Cette drôle d’expression un peu datée et un brin ambiguë convient sans aucun doute à celle qui se méfie des mots et pourtant en sature sur le mode questionnant l’espace sonore (Kaori Ito) et à celui qui d’abord intensément assis en bord de plateau dans un profond silence semble attendre le moment propice pour prendre son envol ; elle est jeune et fille de monsieur Hiroshi dont les traits émaciés et les cheveux blancs évoquent un âge moins tendre ; à l’autre bout la grande sculpture-totem, grand oiseau entravé de tissu élastique noir tendu dont le ventre s’ouvrira à la fin sur un empilement de chaises est l’oeuvre de ce père dont on saura qu’il a joué Ionesco dans sa jeunesse.

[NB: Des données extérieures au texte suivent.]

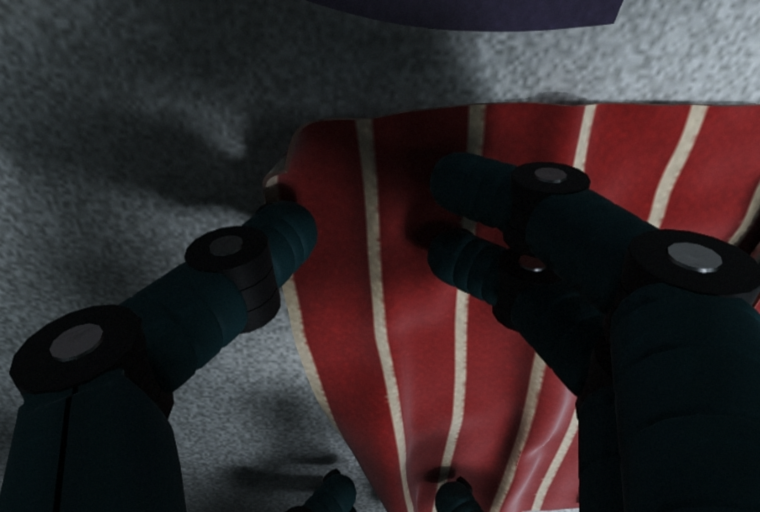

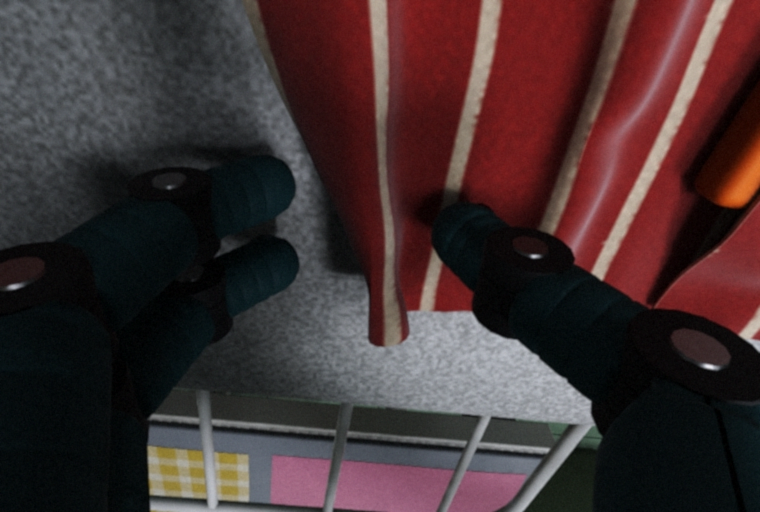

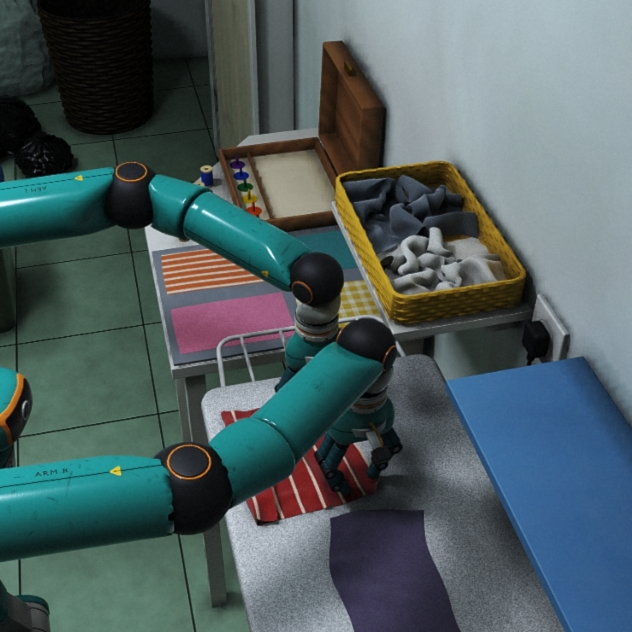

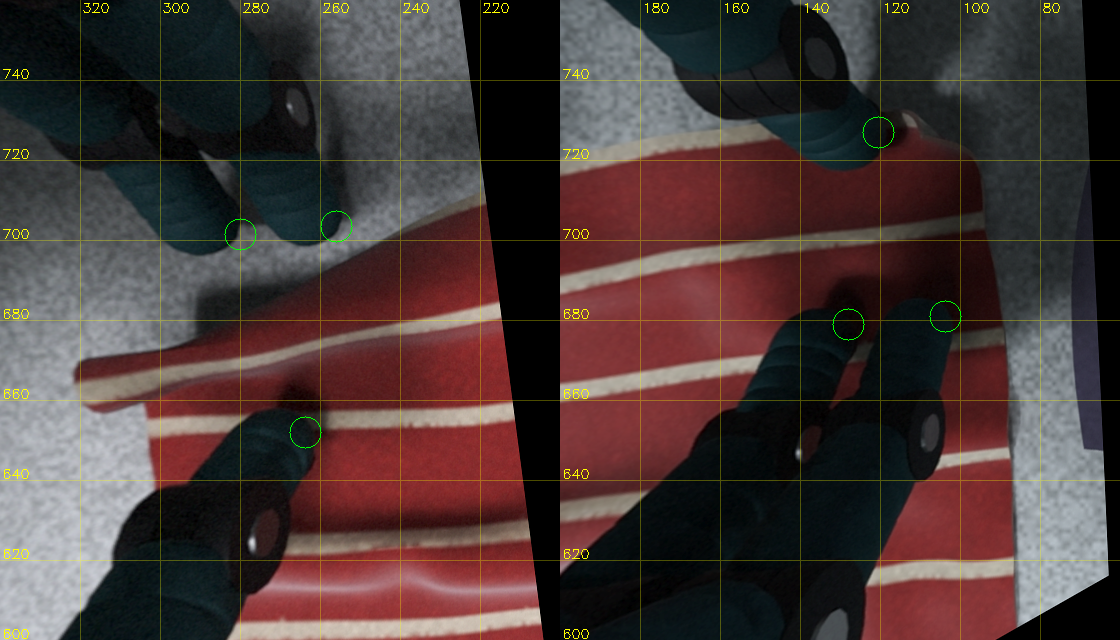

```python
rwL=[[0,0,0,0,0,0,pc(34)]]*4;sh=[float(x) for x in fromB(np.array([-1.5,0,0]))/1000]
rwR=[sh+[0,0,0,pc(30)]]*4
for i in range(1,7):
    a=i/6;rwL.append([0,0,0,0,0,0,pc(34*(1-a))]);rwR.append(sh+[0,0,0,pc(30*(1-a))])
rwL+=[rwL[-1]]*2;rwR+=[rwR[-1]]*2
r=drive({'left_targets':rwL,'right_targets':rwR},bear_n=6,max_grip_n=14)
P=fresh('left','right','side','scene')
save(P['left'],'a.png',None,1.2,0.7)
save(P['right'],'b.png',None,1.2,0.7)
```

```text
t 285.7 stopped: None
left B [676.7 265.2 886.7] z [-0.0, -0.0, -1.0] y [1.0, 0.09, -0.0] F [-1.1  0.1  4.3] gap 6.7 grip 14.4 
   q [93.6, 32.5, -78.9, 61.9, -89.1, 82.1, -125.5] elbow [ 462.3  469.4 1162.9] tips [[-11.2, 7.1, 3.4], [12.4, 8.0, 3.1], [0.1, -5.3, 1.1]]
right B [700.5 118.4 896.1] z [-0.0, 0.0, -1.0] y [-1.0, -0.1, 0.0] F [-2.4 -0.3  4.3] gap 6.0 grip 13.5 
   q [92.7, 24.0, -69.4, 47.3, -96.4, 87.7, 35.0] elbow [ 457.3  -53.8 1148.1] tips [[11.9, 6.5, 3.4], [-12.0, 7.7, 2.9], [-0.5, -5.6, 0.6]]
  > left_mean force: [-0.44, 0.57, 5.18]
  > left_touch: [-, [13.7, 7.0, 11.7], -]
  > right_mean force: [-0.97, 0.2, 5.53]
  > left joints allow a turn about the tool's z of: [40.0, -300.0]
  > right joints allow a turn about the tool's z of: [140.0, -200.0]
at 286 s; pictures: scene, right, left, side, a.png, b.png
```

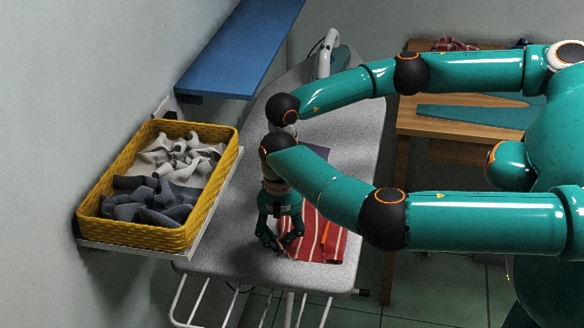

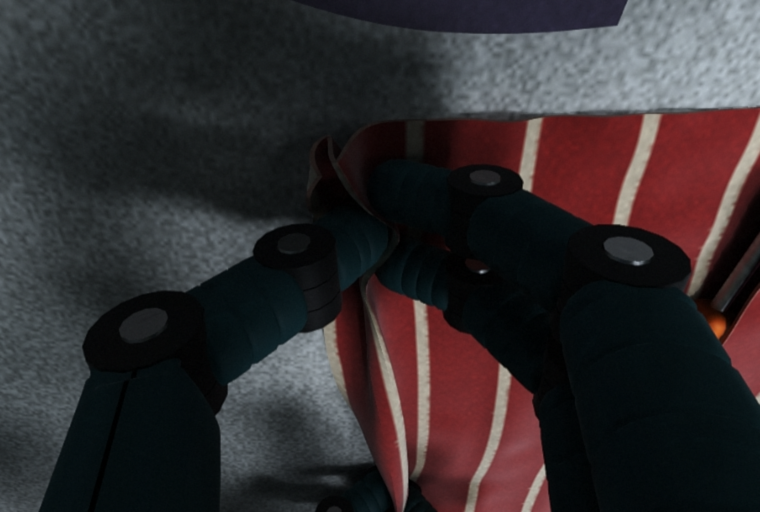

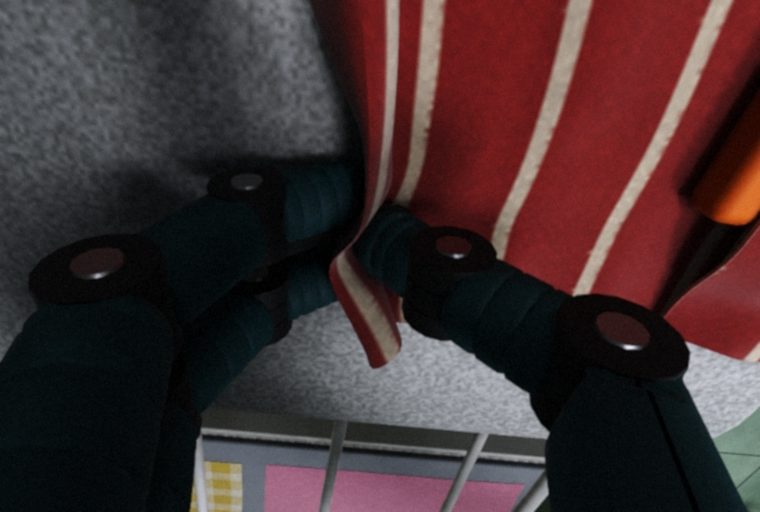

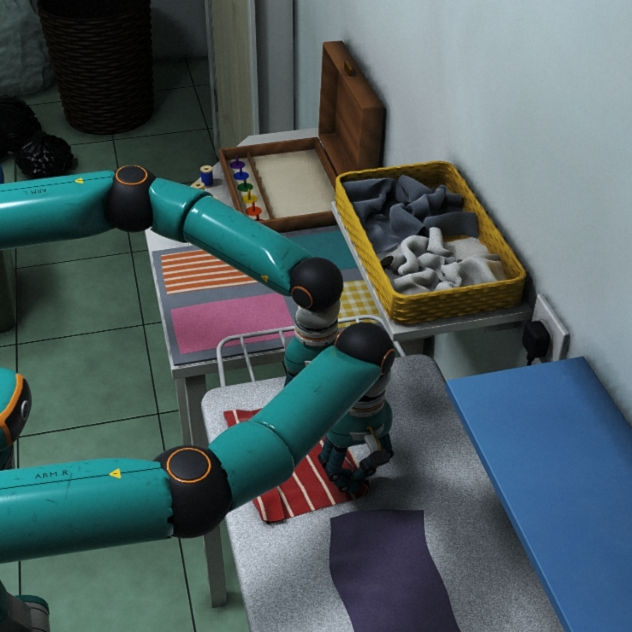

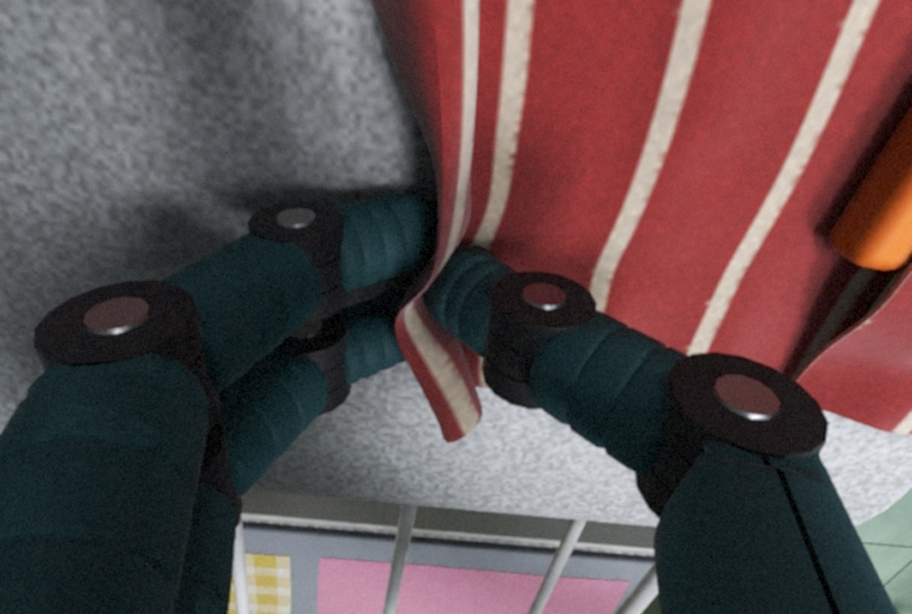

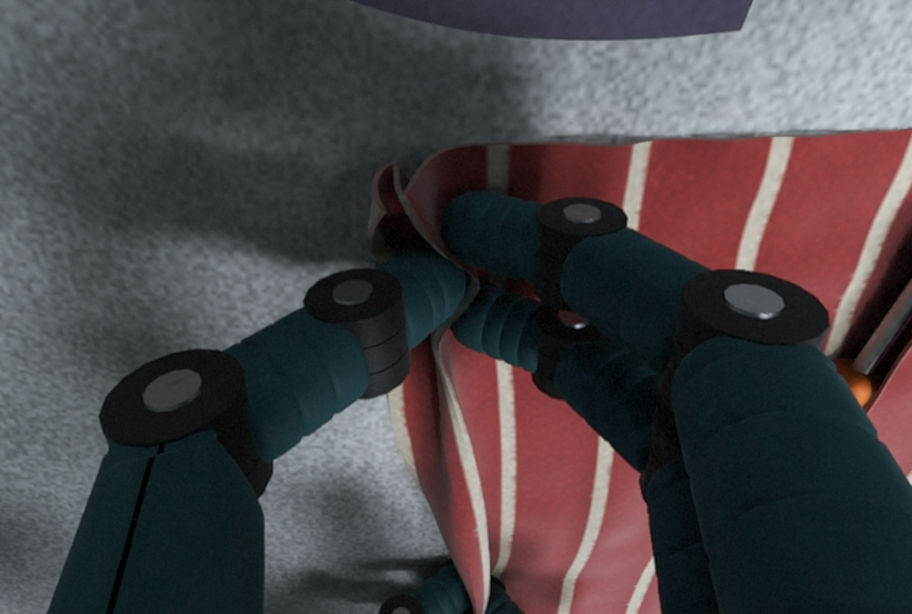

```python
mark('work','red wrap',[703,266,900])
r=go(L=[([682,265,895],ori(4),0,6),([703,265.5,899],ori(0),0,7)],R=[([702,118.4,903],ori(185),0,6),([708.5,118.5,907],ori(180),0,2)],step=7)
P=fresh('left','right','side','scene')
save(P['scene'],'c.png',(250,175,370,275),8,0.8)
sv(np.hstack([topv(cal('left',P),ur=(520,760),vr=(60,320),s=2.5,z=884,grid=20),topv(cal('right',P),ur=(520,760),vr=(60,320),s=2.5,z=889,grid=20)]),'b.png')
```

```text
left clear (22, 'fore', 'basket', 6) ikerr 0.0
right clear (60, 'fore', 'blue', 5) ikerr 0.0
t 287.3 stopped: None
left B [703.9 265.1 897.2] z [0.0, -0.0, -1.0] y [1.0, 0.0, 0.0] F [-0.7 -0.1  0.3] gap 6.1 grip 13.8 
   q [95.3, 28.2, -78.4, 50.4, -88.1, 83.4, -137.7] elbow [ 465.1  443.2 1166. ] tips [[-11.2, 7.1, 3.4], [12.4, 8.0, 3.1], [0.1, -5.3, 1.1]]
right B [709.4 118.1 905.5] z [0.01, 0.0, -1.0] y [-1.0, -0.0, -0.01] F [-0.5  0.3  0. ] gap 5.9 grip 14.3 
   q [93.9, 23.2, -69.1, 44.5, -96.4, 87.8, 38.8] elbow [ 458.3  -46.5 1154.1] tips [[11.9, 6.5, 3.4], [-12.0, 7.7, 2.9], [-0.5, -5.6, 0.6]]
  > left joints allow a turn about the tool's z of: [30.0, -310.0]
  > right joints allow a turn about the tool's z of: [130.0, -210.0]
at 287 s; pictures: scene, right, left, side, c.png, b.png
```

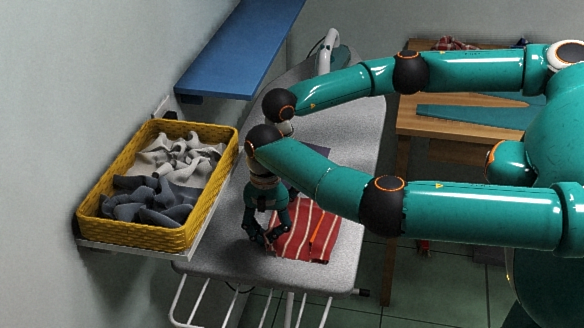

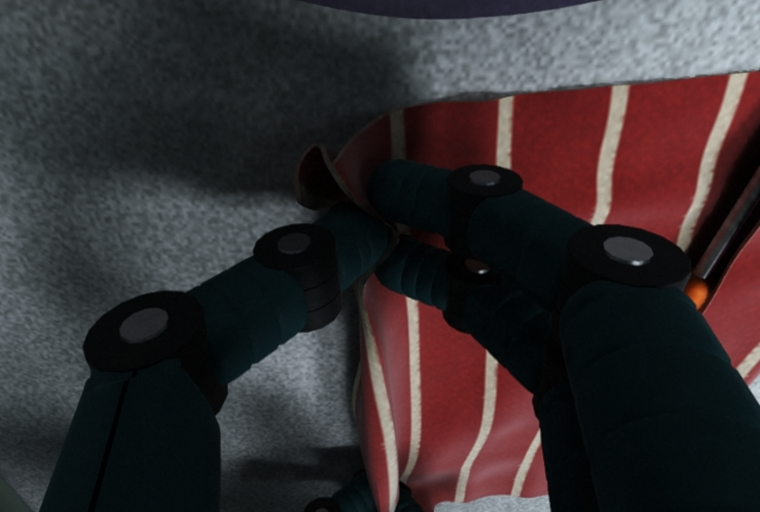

Japon / France, danse classique et postures contorsionnées d’un Butô revisité, poupée empesée aux orteils mobiles puis liberté totale de la danse de salon, tango-cha-cha-quick-slow avec papa ; pas de grand écart, non, mais un pont entre deux cultures, entre deux générations que la chorégraphe lance pudiquement mais sans retenue, au risque de la maladresse tendre ou de l’engagement bancal- sushi / bouillabaisse dit-elle- comme les rafales de questions qui scandent le spectacle « Pourquoi tu t’habilles comme un yakuza ? Combien de temps tu vas vivre encore ? Pourquoi on construit des centrales nucléaires sur des terrains qui tremblent ? » Kaoro Ito égratigne gaillardement l’exquise délicatesse japonaise en éructant ou en criant ; Hiroshi Ito se dandine et joue à suivre à la lettre les injonctions autoritaires et joyeuses de sa fille ; et oui il danse comme Pina, Madonna ou Mickaël Jackson ; elle rit, il l’encourage dans sa dépense pure ; ils font les fous gravement et c’est un beau spectacle qui parle des liens à réinventer toujours, du temps qui passe, de la mort qui rôde. Quand éclatent les applaudissements, une main se lève au premier rang et fait signe avec insistance aux interprètes ; on se plaît à penser que c’est la mère ou son fantôme tout simplement !
MARIE JO DHO
Janvier 2017

Je danse parce que je me méfie des mots, vu au Théâtre Joliette-Minoterie le 10 janvier.